Dubai South is the least comparable on median price because the closed market was heavily weighted toward smaller units. On per-sqm terms, live asking averaged about AED 16,083/sqm, below the DLD average of AED 18,139/sqm in the same settled window. That is the more useful read there.
Yield
Area-level apartment yield benchmarks, not building-specific. Confidence is based on transaction sample depth in the benchmark set.
| Area | Market yield | Conservative / optimistic range | Benchmark sample | Confidence | Read |
|---|---|---|---|---|---|
| Dubai South | 8.05% | 7.14% / 8.99% | 747 | High | Strongest screened yield |
| JVT | 7.66% | 5.51% / 10.74% | 1,529 | High | High yield, wider upside band |
| JVC | 6.76% | 5.10% / 8.81% | 2,890 | High | Liquid, still above core-market yield |
| Arjan | 6.64% | 5.30% / 8.24% | 370 | High | Good yield, but smaller sample |
| Business Bay | 6.35% | 4.61% / 8.70% | 3,379 | High | Better liquidity than yield purity |
| Dubai Marina | 6.04% | 2.98% / 13.14% | 1,203 | Moderate | Wide range; building selection matters |
| Dubai Hills Estate | 6.00% | 4.54% / 7.80% | 1,258 | High | Lower yield, stronger end-user profile |
| Downtown Dubai | 5.70% | 4.21% / 7.62% | 491 | High | Core location, lower income return |
The yield table is blunt: Dubai South, JVT and JVC screen best on income. Downtown Dubai and Dubai Hills are not bad assets; they are lower-yield assets. Different job.
Pattern, not blip
Quarterly secondary data still points to higher per-sqm pricing than early 2025, but softer liquidity in 2026. Average AED/sqm rose from AED 19,266 in 2025 Q1 to AED 20,550 in 2025 Q4 and AED 20,961 in 2026 Q1, before easing to AED 20,031 in 2026 Q2. The price level is not broken. The buyer has become more selective.
Caveats
- All transacted figures are DLD registrations for the fixed settled window ending 2026-06-28. The newest fortnight is deliberately excluded because registrations are incomplete.
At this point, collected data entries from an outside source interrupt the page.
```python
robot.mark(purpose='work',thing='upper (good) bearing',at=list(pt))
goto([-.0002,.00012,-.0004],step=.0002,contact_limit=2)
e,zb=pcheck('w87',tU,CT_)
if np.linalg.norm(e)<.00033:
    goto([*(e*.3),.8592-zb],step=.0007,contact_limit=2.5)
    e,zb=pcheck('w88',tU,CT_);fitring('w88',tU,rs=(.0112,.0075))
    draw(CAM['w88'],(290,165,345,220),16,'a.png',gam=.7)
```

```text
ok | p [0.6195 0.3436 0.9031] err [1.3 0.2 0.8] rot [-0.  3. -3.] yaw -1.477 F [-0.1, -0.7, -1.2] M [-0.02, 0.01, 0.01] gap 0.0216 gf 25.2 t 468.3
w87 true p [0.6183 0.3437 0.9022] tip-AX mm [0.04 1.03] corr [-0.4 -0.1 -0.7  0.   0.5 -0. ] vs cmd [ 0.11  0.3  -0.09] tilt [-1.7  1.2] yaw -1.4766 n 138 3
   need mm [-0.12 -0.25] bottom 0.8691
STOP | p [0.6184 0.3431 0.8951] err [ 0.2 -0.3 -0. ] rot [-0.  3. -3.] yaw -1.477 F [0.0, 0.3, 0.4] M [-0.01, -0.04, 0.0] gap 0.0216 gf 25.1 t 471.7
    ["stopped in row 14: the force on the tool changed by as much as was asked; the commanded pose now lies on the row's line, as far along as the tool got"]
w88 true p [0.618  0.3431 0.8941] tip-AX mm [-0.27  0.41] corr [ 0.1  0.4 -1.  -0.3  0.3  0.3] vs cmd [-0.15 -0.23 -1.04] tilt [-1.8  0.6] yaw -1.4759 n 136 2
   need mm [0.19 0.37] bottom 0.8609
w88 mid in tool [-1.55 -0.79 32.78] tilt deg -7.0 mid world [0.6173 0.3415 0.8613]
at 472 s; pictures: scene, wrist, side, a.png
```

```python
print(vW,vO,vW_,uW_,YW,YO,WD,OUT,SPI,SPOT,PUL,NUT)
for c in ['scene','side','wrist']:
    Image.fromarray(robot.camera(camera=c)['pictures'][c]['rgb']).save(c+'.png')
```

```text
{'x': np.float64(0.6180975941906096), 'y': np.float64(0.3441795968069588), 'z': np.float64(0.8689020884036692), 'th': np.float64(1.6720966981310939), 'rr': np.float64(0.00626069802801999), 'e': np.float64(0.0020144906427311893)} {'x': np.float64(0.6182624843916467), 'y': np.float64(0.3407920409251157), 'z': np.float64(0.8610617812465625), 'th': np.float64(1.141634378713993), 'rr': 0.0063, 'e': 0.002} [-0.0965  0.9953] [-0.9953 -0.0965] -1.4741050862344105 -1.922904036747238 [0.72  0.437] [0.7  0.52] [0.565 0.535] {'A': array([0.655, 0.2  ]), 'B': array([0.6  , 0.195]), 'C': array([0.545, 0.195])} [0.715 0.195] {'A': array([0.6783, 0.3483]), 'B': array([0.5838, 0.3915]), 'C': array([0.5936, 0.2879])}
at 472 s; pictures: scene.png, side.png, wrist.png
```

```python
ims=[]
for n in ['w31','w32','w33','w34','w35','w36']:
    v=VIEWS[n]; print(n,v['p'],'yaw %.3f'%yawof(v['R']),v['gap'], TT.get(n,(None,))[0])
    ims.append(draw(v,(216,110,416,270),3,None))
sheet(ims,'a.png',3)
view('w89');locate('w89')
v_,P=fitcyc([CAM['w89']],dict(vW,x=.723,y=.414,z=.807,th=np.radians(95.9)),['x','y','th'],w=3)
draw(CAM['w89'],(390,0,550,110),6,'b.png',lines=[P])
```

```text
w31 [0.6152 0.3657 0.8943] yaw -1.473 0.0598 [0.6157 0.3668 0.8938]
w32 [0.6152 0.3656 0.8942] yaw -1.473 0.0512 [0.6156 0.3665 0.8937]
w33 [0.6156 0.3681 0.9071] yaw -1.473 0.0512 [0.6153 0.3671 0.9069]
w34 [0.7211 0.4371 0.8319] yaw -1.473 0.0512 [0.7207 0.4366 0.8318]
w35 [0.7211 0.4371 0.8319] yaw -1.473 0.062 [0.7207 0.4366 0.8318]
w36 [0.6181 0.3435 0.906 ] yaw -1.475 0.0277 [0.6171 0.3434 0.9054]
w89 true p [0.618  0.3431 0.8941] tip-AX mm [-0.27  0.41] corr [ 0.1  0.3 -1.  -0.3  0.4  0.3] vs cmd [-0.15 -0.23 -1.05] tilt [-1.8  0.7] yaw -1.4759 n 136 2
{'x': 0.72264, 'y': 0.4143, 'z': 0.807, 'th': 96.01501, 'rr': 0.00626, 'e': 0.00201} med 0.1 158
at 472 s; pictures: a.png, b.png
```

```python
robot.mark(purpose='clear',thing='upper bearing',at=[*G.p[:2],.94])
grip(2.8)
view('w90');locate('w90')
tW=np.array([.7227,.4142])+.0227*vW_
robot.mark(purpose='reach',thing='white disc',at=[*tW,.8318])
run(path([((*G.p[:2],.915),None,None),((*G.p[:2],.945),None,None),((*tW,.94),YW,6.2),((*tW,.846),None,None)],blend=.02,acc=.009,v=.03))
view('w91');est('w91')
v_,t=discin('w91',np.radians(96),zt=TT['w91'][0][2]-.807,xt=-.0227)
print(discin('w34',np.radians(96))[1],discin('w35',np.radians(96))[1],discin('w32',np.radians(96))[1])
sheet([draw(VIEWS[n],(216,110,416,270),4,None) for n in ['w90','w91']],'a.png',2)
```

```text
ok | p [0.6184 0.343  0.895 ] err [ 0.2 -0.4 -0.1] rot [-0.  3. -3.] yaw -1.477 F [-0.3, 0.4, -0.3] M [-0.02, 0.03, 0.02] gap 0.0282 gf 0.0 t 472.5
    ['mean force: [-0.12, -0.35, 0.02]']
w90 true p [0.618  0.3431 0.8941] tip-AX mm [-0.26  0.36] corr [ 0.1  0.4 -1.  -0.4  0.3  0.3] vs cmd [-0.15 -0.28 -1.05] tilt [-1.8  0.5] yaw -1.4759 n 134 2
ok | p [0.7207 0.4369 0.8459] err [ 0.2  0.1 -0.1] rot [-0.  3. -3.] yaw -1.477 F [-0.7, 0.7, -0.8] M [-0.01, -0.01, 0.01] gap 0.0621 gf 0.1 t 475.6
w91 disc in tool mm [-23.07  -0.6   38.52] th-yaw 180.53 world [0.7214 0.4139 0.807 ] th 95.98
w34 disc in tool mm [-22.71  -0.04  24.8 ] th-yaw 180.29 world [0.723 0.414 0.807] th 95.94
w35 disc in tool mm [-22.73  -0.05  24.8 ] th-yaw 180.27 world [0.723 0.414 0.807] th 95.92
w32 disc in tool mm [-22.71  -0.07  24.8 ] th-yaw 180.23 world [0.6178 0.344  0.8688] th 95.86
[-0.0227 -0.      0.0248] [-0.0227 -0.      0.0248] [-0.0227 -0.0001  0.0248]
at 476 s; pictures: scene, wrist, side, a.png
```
- Prior-four-week volume comparisons are distorted by Eid timing and delayed registrations. Pricing reads are cleaner than volume reads.
- Asking data is live listing stock on 2026-07-11. It measures seller and landlord expectations, not achieved prices.
- Area medians are not unit-matched. Asking-versus-transacted gaps are negotiation signals, not valuation quotes for a specific apartment or villa.